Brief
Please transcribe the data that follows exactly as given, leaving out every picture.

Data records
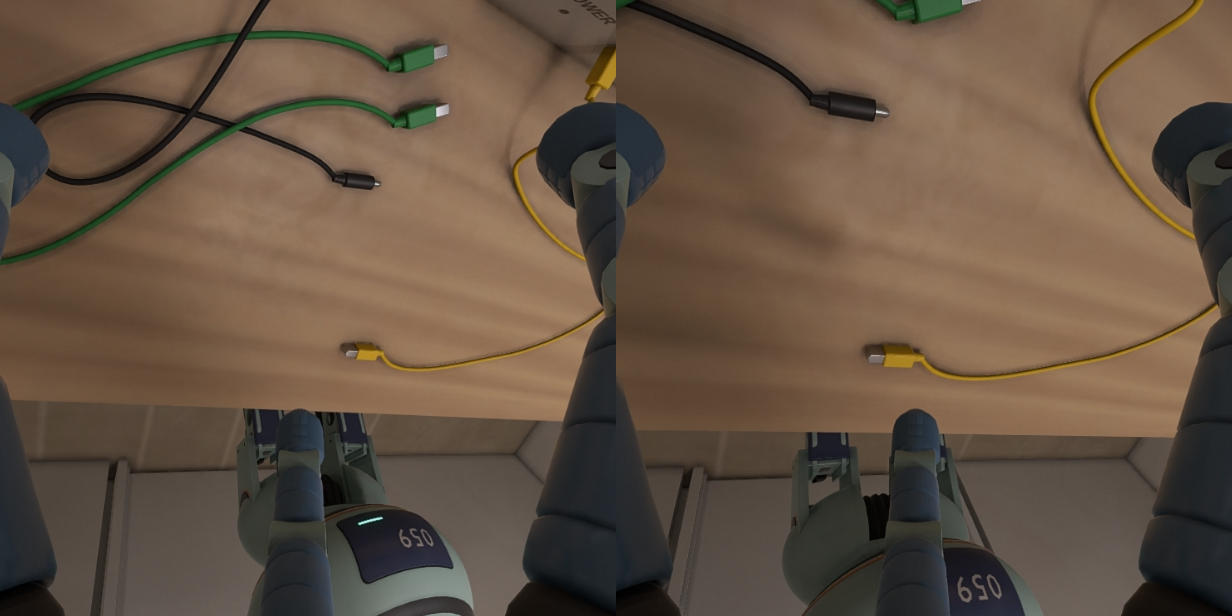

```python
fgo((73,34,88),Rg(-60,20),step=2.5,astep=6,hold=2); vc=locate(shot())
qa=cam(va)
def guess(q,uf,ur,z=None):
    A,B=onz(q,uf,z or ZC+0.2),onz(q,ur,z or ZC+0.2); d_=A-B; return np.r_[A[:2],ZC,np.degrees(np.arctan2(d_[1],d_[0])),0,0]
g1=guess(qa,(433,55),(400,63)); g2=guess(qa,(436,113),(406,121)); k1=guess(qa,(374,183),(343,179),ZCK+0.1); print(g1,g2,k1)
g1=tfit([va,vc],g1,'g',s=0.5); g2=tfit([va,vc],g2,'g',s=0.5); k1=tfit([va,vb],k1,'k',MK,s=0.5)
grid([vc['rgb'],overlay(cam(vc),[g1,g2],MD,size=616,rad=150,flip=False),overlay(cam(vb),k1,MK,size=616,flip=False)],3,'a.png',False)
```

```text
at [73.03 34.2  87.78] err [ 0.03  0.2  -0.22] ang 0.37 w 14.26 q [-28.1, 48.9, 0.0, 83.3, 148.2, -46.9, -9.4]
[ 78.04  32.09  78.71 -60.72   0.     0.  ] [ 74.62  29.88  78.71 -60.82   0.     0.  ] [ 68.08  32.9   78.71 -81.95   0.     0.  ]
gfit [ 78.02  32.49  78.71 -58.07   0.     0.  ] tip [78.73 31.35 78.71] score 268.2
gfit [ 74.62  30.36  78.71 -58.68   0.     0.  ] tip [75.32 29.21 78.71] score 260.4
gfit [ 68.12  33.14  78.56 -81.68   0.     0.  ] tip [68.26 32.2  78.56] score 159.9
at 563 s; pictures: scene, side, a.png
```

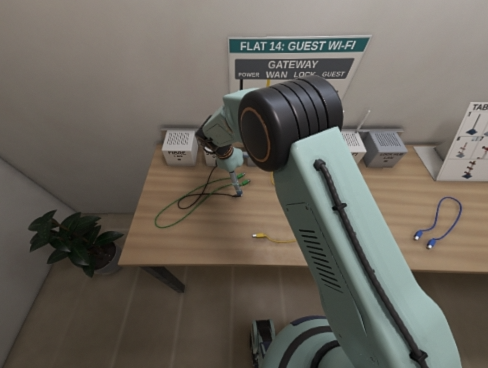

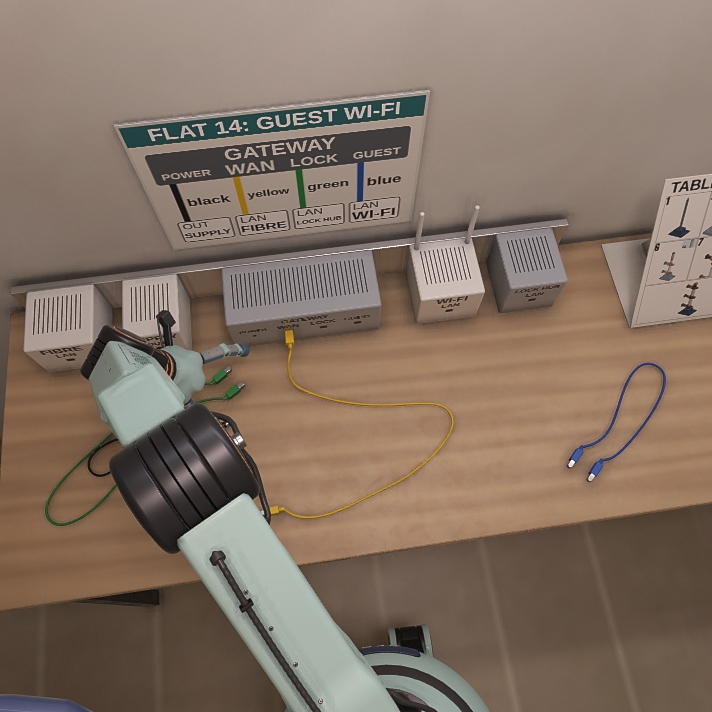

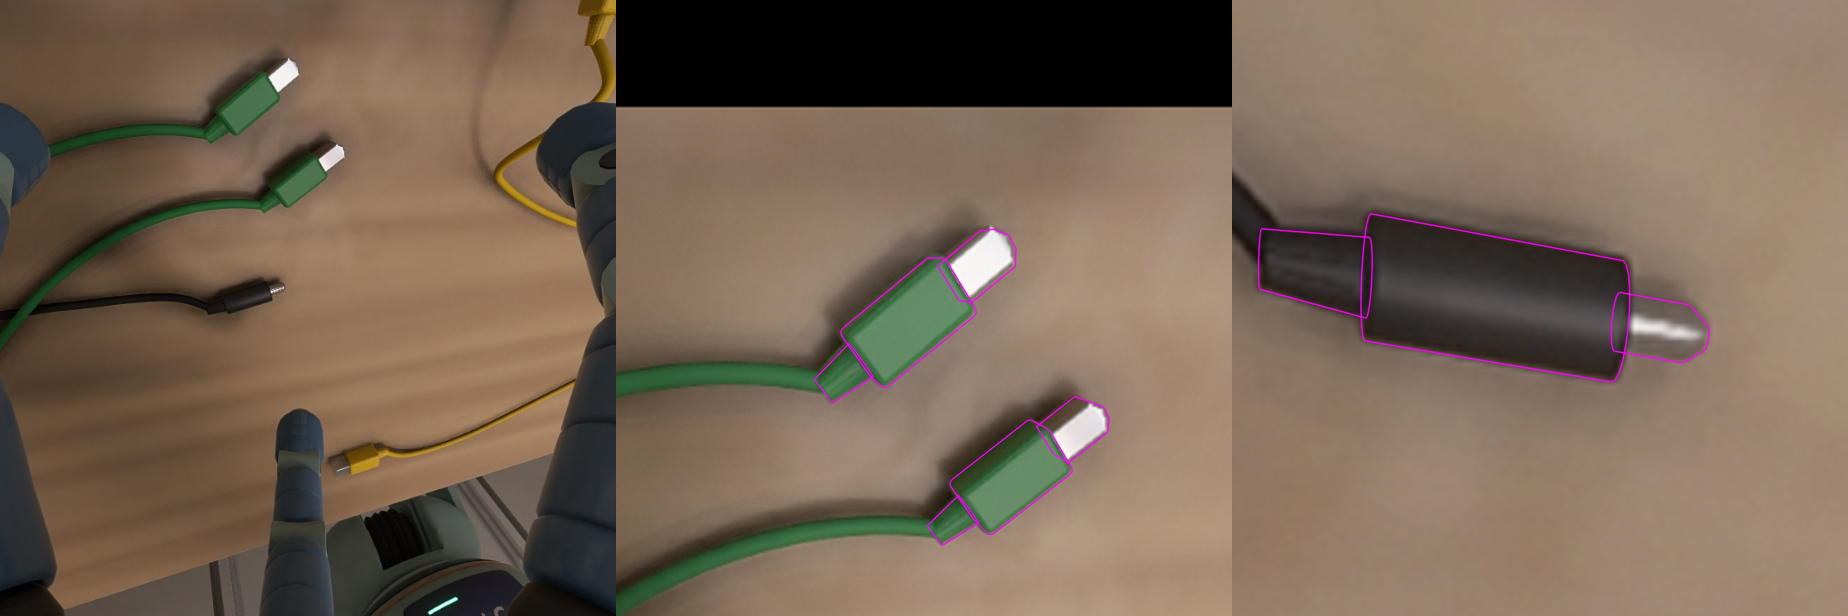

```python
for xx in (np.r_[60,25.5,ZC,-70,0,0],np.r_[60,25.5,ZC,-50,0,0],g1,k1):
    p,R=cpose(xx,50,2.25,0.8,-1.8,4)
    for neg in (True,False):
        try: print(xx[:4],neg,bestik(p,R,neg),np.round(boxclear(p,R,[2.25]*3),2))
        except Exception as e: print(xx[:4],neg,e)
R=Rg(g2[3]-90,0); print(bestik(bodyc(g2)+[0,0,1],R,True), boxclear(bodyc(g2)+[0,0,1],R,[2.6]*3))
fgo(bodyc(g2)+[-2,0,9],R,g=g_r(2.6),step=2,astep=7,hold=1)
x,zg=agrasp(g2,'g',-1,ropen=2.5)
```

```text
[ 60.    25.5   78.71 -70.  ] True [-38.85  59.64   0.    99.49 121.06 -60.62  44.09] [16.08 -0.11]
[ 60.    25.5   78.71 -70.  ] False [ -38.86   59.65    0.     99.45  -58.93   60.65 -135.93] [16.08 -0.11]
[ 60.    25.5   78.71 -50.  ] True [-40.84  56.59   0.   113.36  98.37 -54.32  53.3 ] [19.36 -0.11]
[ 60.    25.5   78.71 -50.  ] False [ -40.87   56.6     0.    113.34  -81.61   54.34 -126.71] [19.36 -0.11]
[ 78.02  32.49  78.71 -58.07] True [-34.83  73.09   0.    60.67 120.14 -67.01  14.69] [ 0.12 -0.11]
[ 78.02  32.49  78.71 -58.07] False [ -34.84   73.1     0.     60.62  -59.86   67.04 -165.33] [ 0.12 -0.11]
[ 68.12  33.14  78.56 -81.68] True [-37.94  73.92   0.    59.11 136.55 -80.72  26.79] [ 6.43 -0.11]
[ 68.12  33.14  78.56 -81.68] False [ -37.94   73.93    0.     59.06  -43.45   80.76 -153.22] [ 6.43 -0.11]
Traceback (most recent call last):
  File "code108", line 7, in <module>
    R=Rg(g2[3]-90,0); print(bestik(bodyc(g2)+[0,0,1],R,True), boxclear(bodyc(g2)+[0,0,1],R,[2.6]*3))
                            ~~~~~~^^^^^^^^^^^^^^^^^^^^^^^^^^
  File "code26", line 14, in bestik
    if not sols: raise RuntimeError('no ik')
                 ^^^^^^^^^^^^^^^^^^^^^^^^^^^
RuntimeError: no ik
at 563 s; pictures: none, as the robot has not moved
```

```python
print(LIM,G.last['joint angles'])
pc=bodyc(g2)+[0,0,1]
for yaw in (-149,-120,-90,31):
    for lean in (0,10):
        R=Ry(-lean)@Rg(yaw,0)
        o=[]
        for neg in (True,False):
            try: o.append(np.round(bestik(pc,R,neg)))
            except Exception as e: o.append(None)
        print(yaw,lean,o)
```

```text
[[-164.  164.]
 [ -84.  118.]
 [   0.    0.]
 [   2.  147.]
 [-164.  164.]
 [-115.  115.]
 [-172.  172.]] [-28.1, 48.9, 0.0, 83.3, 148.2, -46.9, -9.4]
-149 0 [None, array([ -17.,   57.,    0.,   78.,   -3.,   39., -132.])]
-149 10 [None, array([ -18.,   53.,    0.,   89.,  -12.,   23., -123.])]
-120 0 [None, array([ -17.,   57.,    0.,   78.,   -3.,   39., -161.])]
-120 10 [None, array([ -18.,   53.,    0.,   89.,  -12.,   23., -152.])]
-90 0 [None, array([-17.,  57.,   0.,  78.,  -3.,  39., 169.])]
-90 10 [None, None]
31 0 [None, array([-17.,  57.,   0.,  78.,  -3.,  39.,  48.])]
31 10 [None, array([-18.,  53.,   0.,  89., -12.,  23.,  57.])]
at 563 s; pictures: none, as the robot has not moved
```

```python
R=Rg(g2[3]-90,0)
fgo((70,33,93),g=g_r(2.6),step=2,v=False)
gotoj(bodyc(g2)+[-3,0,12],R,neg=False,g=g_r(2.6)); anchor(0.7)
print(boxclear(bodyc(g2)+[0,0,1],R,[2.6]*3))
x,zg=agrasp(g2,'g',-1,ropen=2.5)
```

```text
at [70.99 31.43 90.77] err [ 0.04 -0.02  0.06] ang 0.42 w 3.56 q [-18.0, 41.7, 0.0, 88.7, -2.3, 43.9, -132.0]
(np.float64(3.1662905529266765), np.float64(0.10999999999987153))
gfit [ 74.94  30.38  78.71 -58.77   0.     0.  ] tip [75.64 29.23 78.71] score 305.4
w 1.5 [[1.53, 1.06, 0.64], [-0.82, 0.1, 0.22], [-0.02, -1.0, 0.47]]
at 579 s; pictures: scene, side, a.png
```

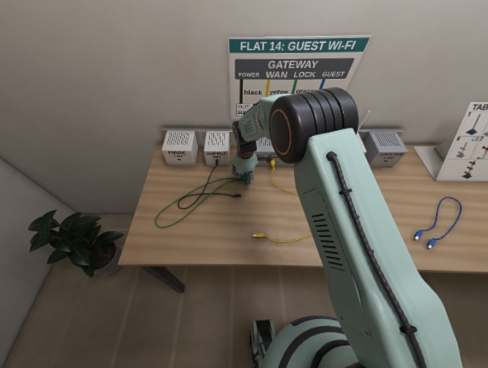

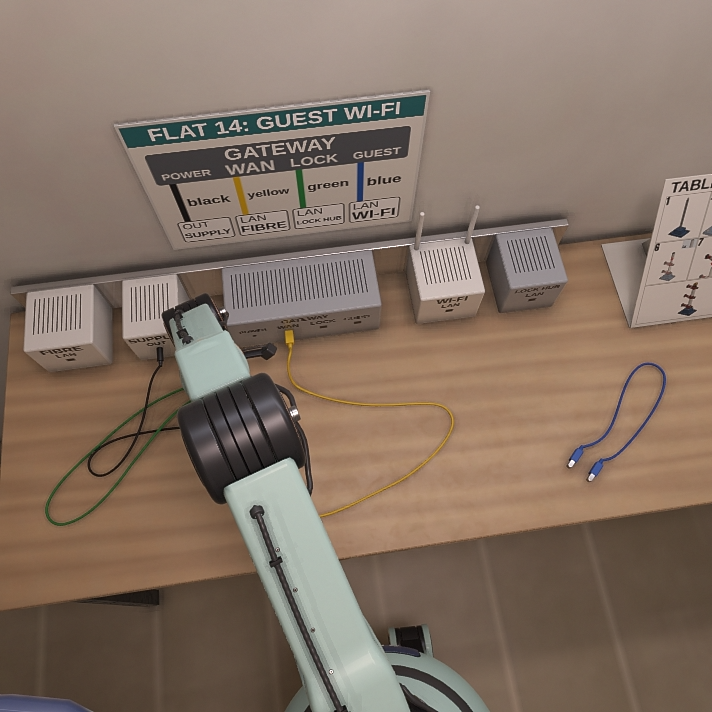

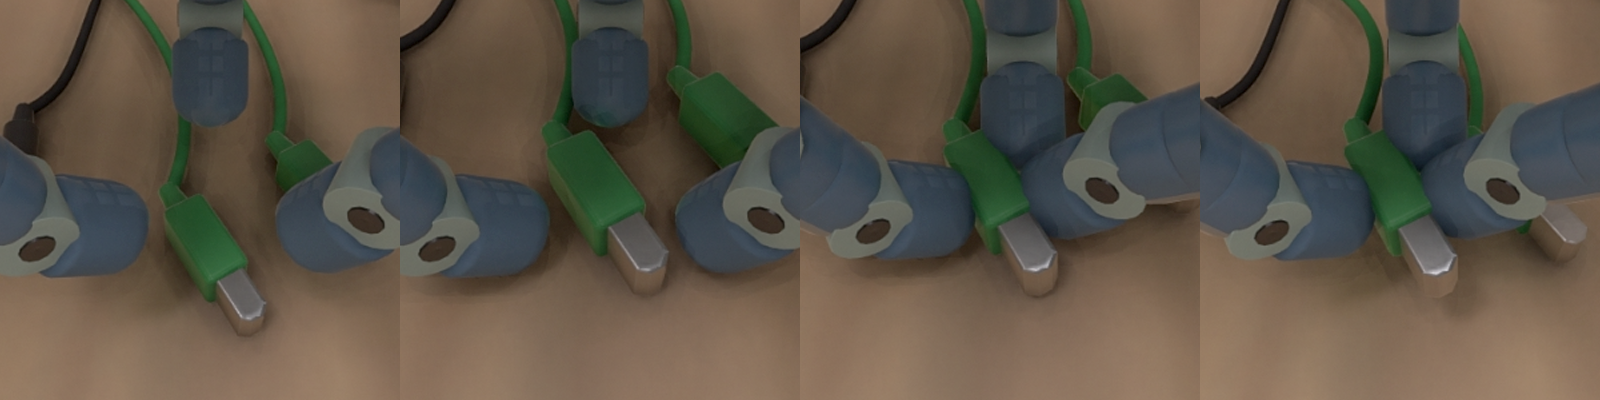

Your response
```python
fgo((73,34,88),Rg(-60,20),step=2.5,astep=6,hold=2); vc=locate(shot())
qa=cam(va)
def guess(q,uf,ur,z=None):
    A,B=onz(q,uf,z or ZC+0.2),onz(q,ur,z or ZC+0.2); d_=A-B; return np.r_[A[:2],ZC,np.degrees(np.arctan2(d_[1],d_[0])),0,0]
g1=guess(qa,(433,55),(400,63)); g2=guess(qa,(436,113),(406,121)); k1=guess(qa,(374,183),(343,179),ZCK+0.1); print(g1,g2,k1)
g1=tfit([va,vc],g1,'g',s=0.5); g2=tfit([va,vc],g2,'g',s=0.5); k1=tfit([va,vb],k1,'k',MK,s=0.5)
grid([vc['rgb'],overlay(cam(vc),[g1,g2],MD,size=616,rad=150,flip=False),overlay(cam(vb),k1,MK,size=616,flip=False)],3,'a.png',False)
```

```text
at [73.03 34.2  87.78] err [ 0.03  0.2  -0.22] ang 0.37 w 14.26 q [-28.1, 48.9, 0.0, 83.3, 148.2, -46.9, -9.4]
[ 78.04  32.09  78.71 -60.72   0.     0.  ] [ 74.62  29.88  78.71 -60.82   0.     0.  ] [ 68.08  32.9   78.71 -81.95   0.     0.  ]
gfit [ 78.02  32.49  78.71 -58.07   0.     0.  ] tip [78.73 31.35 78.71] score 268.2
gfit [ 74.62  30.36  78.71 -58.68   0.     0.  ] tip [75.32 29.21 78.71] score 260.4
gfit [ 68.12  33.14  78.56 -81.68   0.     0.  ] tip [68.26 32.2  78.56] score 159.9
at 563 s; pictures: scene, side, a.png
```




```python
for xx in (np.r_[60,25.5,ZC,-70,0,0],np.r_[60,25.5,ZC,-50,0,0],g1,k1):
    p,R=cpose(xx,50,2.25,0.8,-1.8,4)
    for neg in (True,False):
        try: print(xx[:4],neg,bestik(p,R,neg),np.round(boxclear(p,R,[2.25]*3),2))
        except Exception as e: print(xx[:4],neg,e)
R=Rg(g2[3]-90,0); print(bestik(bodyc(g2)+[0,0,1],R,True), boxclear(bodyc(g2)+[0,0,1],R,[2.6]*3))
fgo(bodyc(g2)+[-2,0,9],R,g=g_r(2.6),step=2,astep=7,hold=1)
x,zg=agrasp(g2,'g',-1,ropen=2.5)
```

```text
[ 60.    25.5   78.71 -70.  ] True [-38.85  59.64   0.    99.49 121.06 -60.62  44.09] [16.08 -0.11]
[ 60.    25.5   78.71 -70.  ] False [ -38.86   59.65    0.     99.45  -58.93   60.65 -135.93] [16.08 -0.11]
[ 60.    25.5   78.71 -50.  ] True [-40.84  56.59   0.   113.36  98.37 -54.32  53.3 ] [19.36 -0.11]
[ 60.    25.5   78.71 -50.  ] False [ -40.87   56.6     0.    113.34  -81.61   54.34 -126.71] [19.36 -0.11]
[ 78.02  32.49  78.71 -58.07] True [-34.83  73.09   0.    60.67 120.14 -67.01  14.69] [ 0.12 -0.11]
[ 78.02  32.49  78.71 -58.07] False [ -34.84   73.1     0.     60.62  -59.86   67.04 -165.33] [ 0.12 -0.11]
[ 68.12  33.14  78.56 -81.68] True [-37.94  73.92   0.    59.11 136.55 -80.72  26.79] [ 6.43 -0.11]
[ 68.12  33.14  78.56 -81.68] False [ -37.94   73.93    0.     59.06  -43.45   80.76 -153.22] [ 6.43 -0.11]
Traceback (most recent call last):
  File "code108", line 7, in <module>
    R=Rg(g2[3]-90,0); print(bestik(bodyc(g2)+[0,0,1],R,True), boxclear(bodyc(g2)+[0,0,1],R,[2.6]*3))
                            ~~~~~~^^^^^^^^^^^^^^^^^^^^^^^^^^
  File "code26", line 14, in bestik
    if not sols: raise RuntimeError('no ik')
                 ^^^^^^^^^^^^^^^^^^^^^^^^^^^
RuntimeError: no ik
at 563 s; pictures: none, as the robot has not moved
```

```python
print(LIM,G.last['joint angles'])
pc=bodyc(g2)+[0,0,1]
for yaw in (-149,-120,-90,31):
    for lean in (0,10):
        R=Ry(-lean)@Rg(yaw,0)
        o=[]
        for neg in (True,False):
            try: o.append(np.round(bestik(pc,R,neg)))
            except Exception as e: o.append(None)
        print(yaw,lean,o)
```

```text
[[-164.  164.]
 [ -84.  118.]
 [   0.    0.]
 [   2.  147.]
 [-164.  164.]
 [-115.  115.]
 [-172.  172.]] [-28.1, 48.9, 0.0, 83.3, 148.2, -46.9, -9.4]
-149 0 [None, array([ -17.,   57.,    0.,   78.,   -3.,   39., -132.])]
-149 10 [None, array([ -18.,   53.,    0.,   89.,  -12.,   23., -123.])]
-120 0 [None, array([ -17.,   57.,    0.,   78.,   -3.,   39., -161.])]
-120 10 [None, array([ -18.,   53.,    0.,   89.,  -12.,   23., -152.])]
-90 0 [None, array([-17.,  57.,   0.,  78.,  -3.,  39., 169.])]
-90 10 [None, None]
31 0 [None, array([-17.,  57.,   0.,  78.,  -3.,  39.,  48.])]
31 10 [None, array([-18.,  53.,   0.,  89., -12.,  23.,  57.])]
at 563 s; pictures: none, as the robot has not moved
```

```python
R=Rg(g2[3]-90,0)
fgo((70,33,93),g=g_r(2.6),step=2,v=False)
gotoj(bodyc(g2)+[-3,0,12],R,neg=False,g=g_r(2.6)); anchor(0.7)
print(boxclear(bodyc(g2)+[0,0,1],R,[2.6]*3))
x,zg=agrasp(g2,'g',-1,ropen=2.5)
```

```text
at [70.99 31.43 90.77] err [ 0.04 -0.02  0.06] ang 0.42 w 3.56 q [-18.0, 41.7, 0.0, 88.7, -2.3, 43.9, -132.0]
(np.float64(3.1662905529266765), np.float64(0.10999999999987153))
gfit [ 74.94  30.38  78.71 -58.77   0.     0.  ] tip [75.64 29.23 78.71] score 305.4
w 1.5 [[1.53, 1.06, 0.64], [-0.82, 0.1, 0.22], [-0.02, -1.0, 0.47]]
at 579 s; pictures: scene, side, a.png
```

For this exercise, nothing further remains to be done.